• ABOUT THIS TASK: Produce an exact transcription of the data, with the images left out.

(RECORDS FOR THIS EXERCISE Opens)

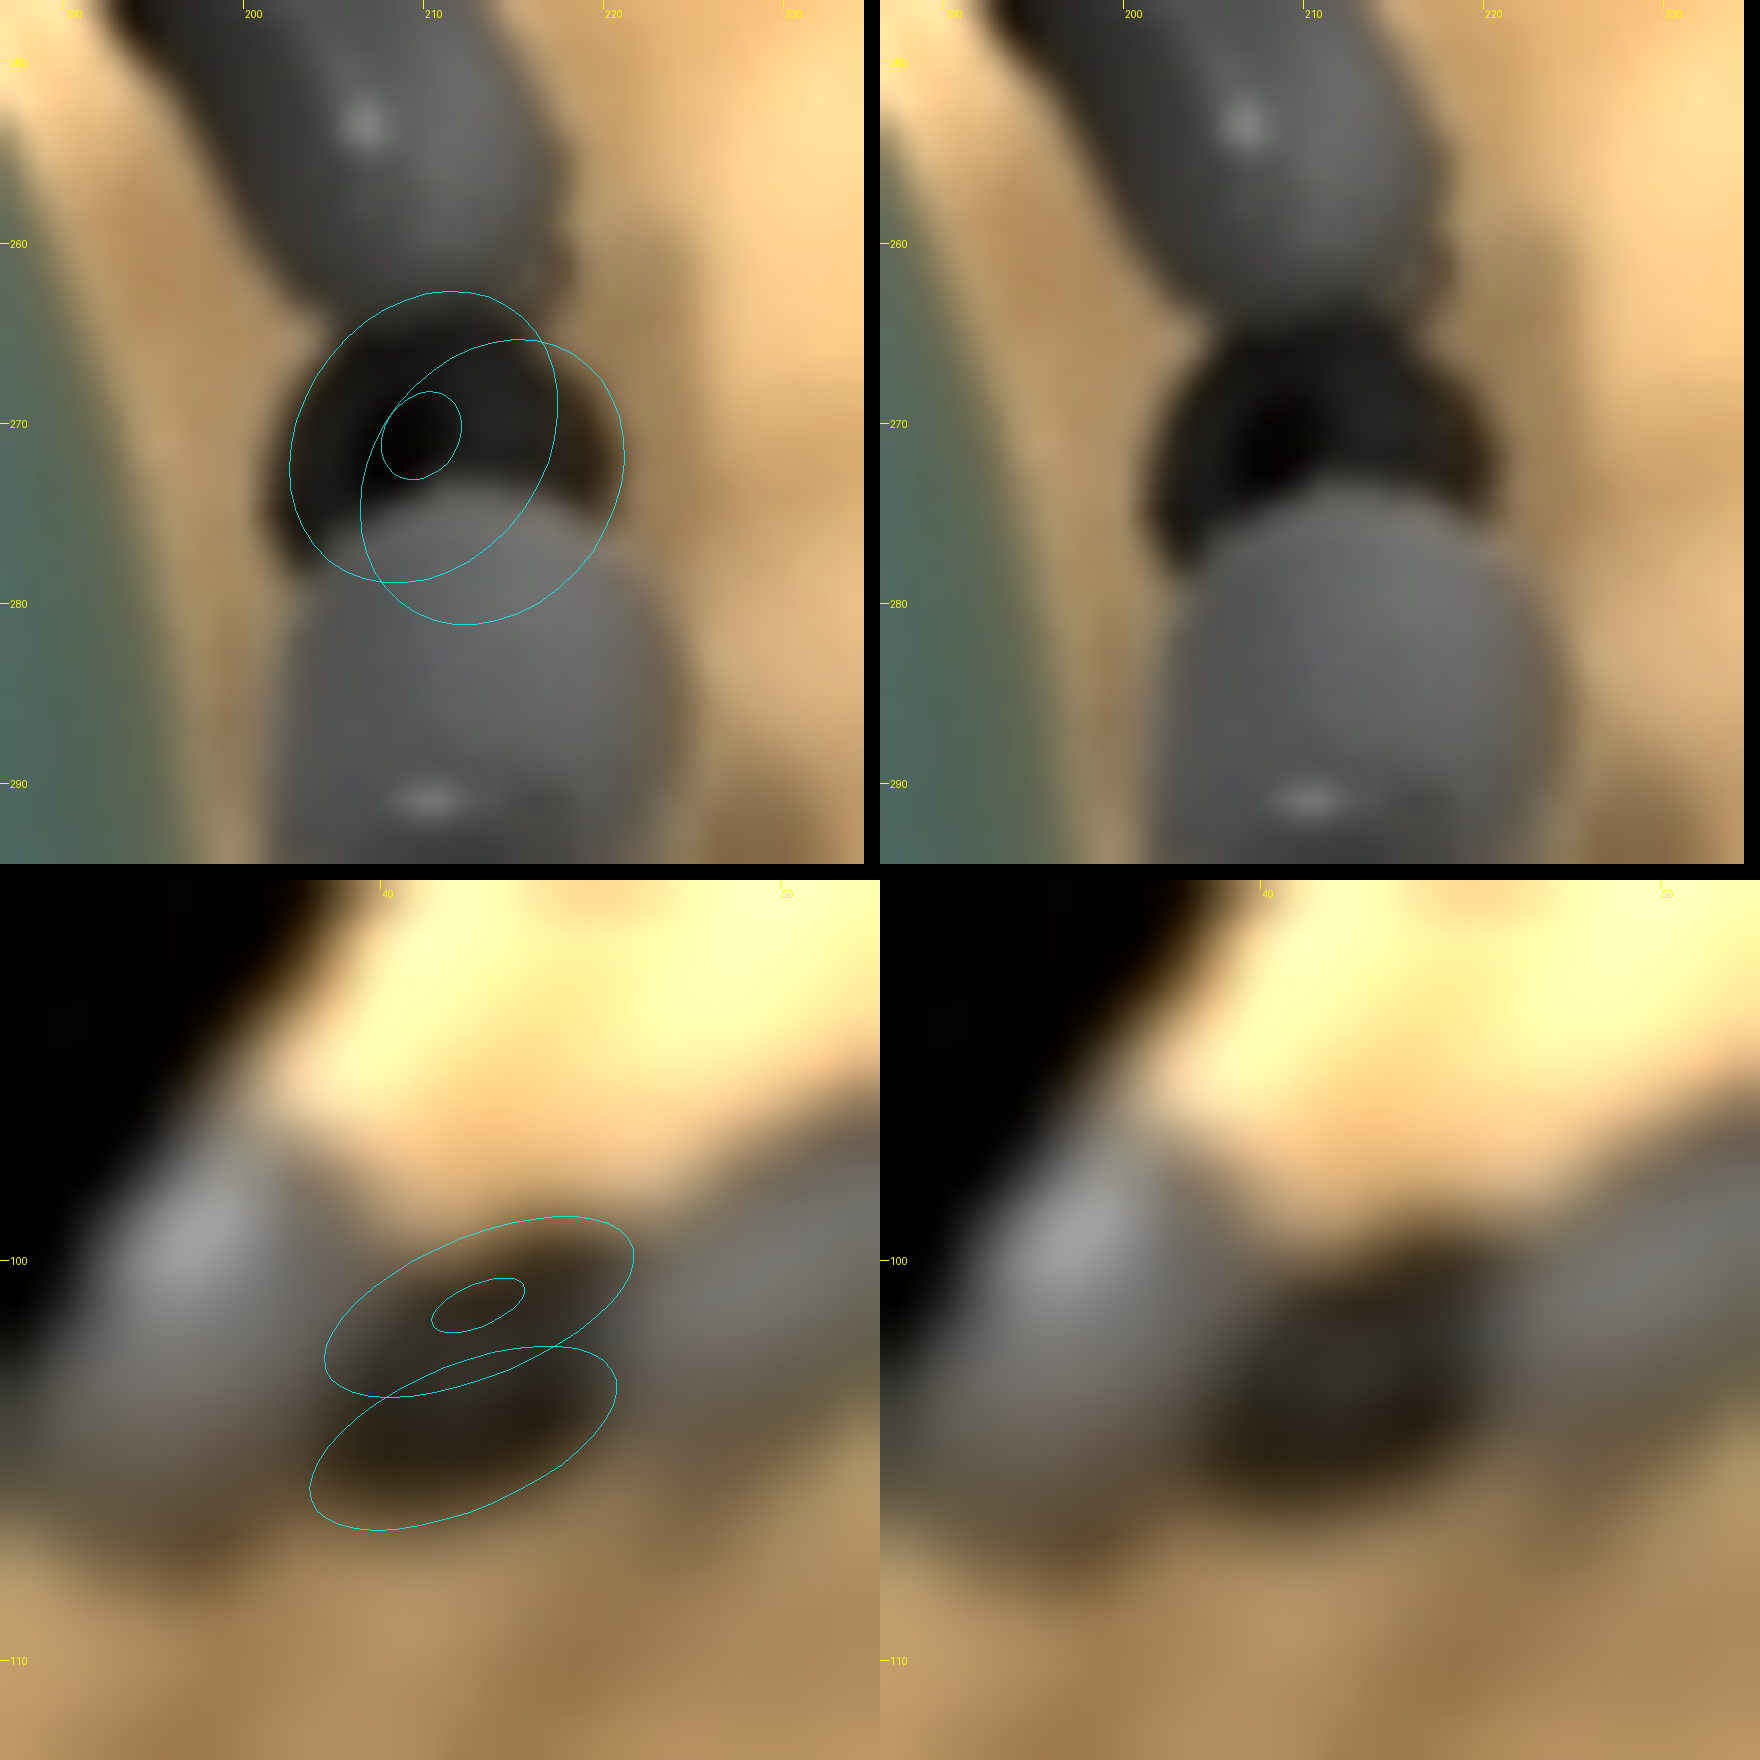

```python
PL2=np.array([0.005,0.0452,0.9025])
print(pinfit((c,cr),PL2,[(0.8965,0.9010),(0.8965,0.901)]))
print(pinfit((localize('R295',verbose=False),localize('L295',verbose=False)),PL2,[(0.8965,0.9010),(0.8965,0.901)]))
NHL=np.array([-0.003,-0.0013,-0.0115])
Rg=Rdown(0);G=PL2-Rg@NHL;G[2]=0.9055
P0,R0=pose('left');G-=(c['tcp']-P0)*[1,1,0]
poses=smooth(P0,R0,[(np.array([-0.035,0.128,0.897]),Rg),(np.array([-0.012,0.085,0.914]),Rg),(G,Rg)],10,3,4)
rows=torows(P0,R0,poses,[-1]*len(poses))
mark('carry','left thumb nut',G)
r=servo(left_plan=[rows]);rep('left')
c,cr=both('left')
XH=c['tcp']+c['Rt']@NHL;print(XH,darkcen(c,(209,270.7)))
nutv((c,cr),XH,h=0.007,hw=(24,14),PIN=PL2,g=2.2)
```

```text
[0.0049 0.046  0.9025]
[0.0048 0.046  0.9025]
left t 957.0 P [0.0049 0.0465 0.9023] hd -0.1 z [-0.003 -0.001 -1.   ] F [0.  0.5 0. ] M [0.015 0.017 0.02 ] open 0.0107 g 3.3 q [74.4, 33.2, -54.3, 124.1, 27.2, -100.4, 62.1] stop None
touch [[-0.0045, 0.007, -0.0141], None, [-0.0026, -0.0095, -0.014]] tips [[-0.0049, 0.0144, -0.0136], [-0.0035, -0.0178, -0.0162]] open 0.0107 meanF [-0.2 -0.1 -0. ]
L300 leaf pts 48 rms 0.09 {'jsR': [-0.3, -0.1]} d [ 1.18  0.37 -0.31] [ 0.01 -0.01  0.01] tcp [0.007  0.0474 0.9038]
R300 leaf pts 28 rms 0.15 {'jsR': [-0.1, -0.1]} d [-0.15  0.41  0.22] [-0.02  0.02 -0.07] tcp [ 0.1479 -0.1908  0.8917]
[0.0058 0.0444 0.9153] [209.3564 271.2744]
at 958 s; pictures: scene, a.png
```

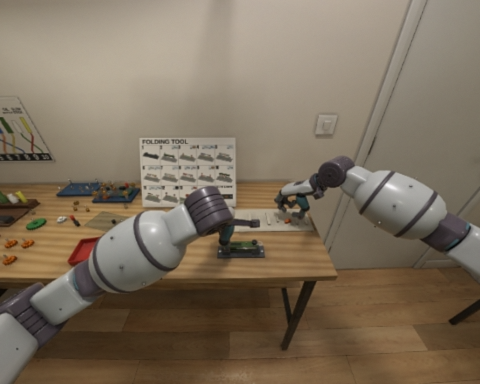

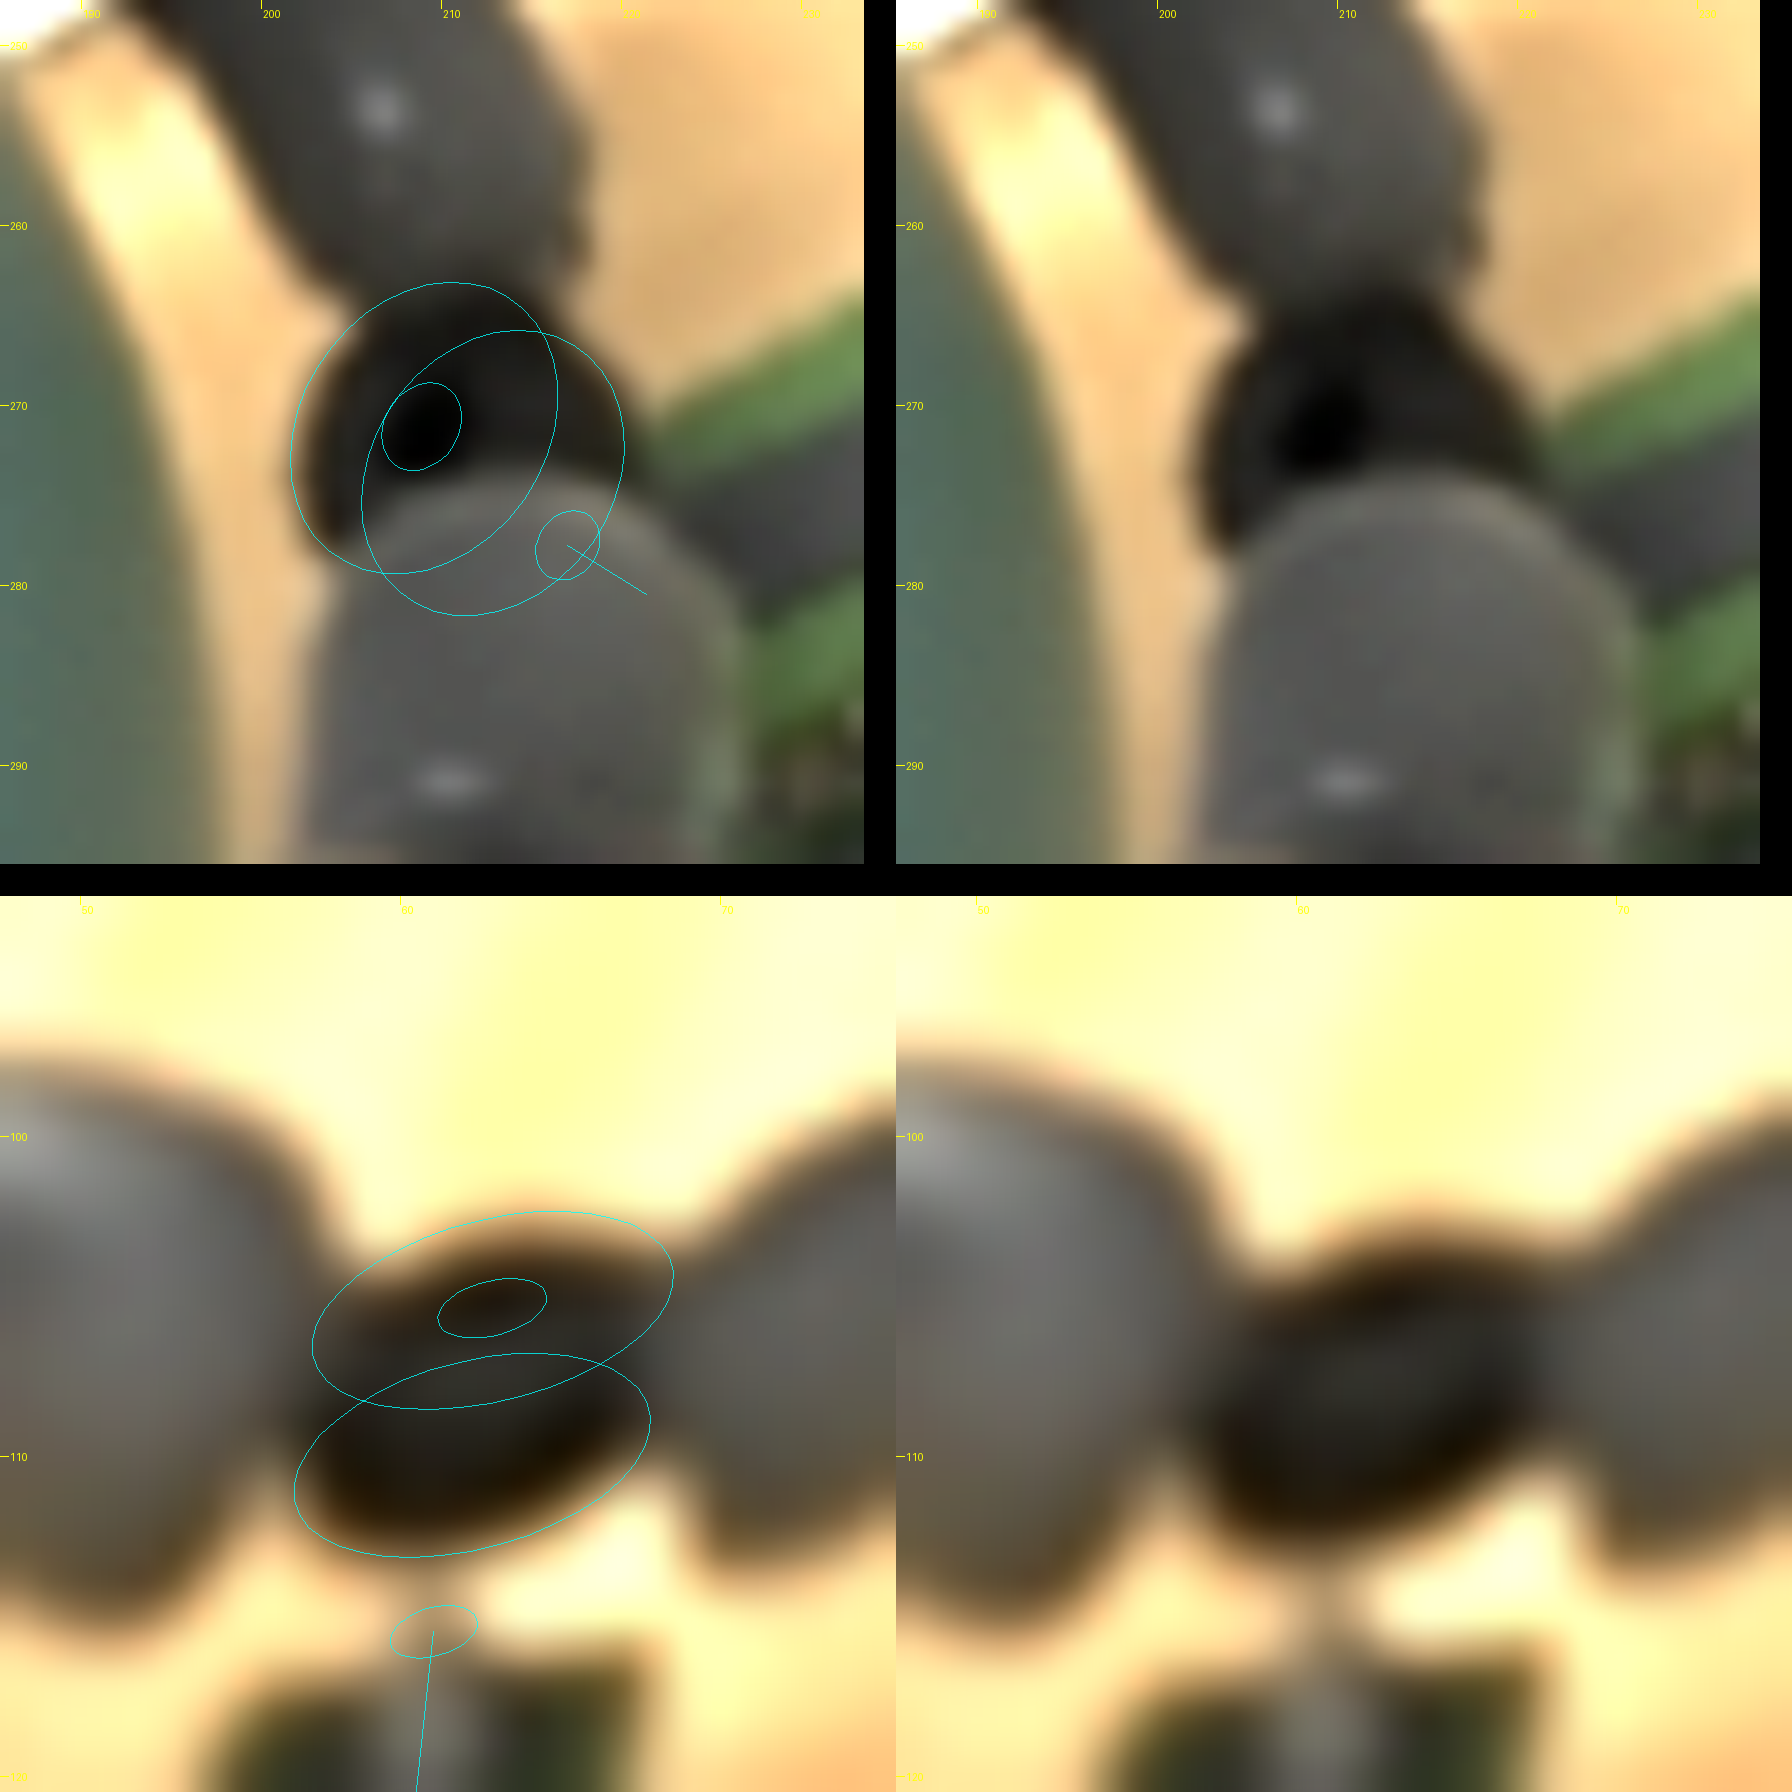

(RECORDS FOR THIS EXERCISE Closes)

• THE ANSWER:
```python
PL2=np.array([0.005,0.0452,0.9025])
print(pinfit((c,cr),PL2,[(0.8965,0.9010),(0.8965,0.901)]))
print(pinfit((localize('R295',verbose=False),localize('L295',verbose=False)),PL2,[(0.8965,0.9010),(0.8965,0.901)]))
NHL=np.array([-0.003,-0.0013,-0.0115])
Rg=Rdown(0);G=PL2-Rg@NHL;G[2]=0.9055
P0,R0=pose('left');G-=(c['tcp']-P0)*[1,1,0]
poses=smooth(P0,R0,[(np.array([-0.035,0.128,0.897]),Rg),(np.array([-0.012,0.085,0.914]),Rg),(G,Rg)],10,3,4)
rows=torows(P0,R0,poses,[-1]*len(poses))
mark('carry','left thumb nut',G)
r=servo(left_plan=[rows]);rep('left')
c,cr=both('left')
XH=c['tcp']+c['Rt']@NHL;print(XH,darkcen(c,(209,270.7)))
nutv((c,cr),XH,h=0.007,hw=(24,14),PIN=PL2,g=2.2)
```

```text
[0.0049 0.046  0.9025]
[0.0048 0.046  0.9025]
left t 957.0 P [0.0049 0.0465 0.9023] hd -0.1 z [-0.003 -0.001 -1.   ] F [0.  0.5 0. ] M [0.015 0.017 0.02 ] open 0.0107 g 3.3 q [74.4, 33.2, -54.3, 124.1, 27.2, -100.4, 62.1] stop None
touch [[-0.0045, 0.007, -0.0141], None, [-0.0026, -0.0095, -0.014]] tips [[-0.0049, 0.0144, -0.0136], [-0.0035, -0.0178, -0.0162]] open 0.0107 meanF [-0.2 -0.1 -0. ]
L300 leaf pts 48 rms 0.09 {'jsR': [-0.3, -0.1]} d [ 1.18  0.37 -0.31] [ 0.01 -0.01  0.01] tcp [0.007  0.0474 0.9038]
R300 leaf pts 28 rms 0.15 {'jsR': [-0.1, -0.1]} d [-0.15  0.41  0.22] [-0.02  0.02 -0.07] tcp [ 0.1479 -0.1908  0.8917]
[0.0058 0.0444 0.9153] [209.3564 271.2744]
at 958 s; pictures: scene, a.png
```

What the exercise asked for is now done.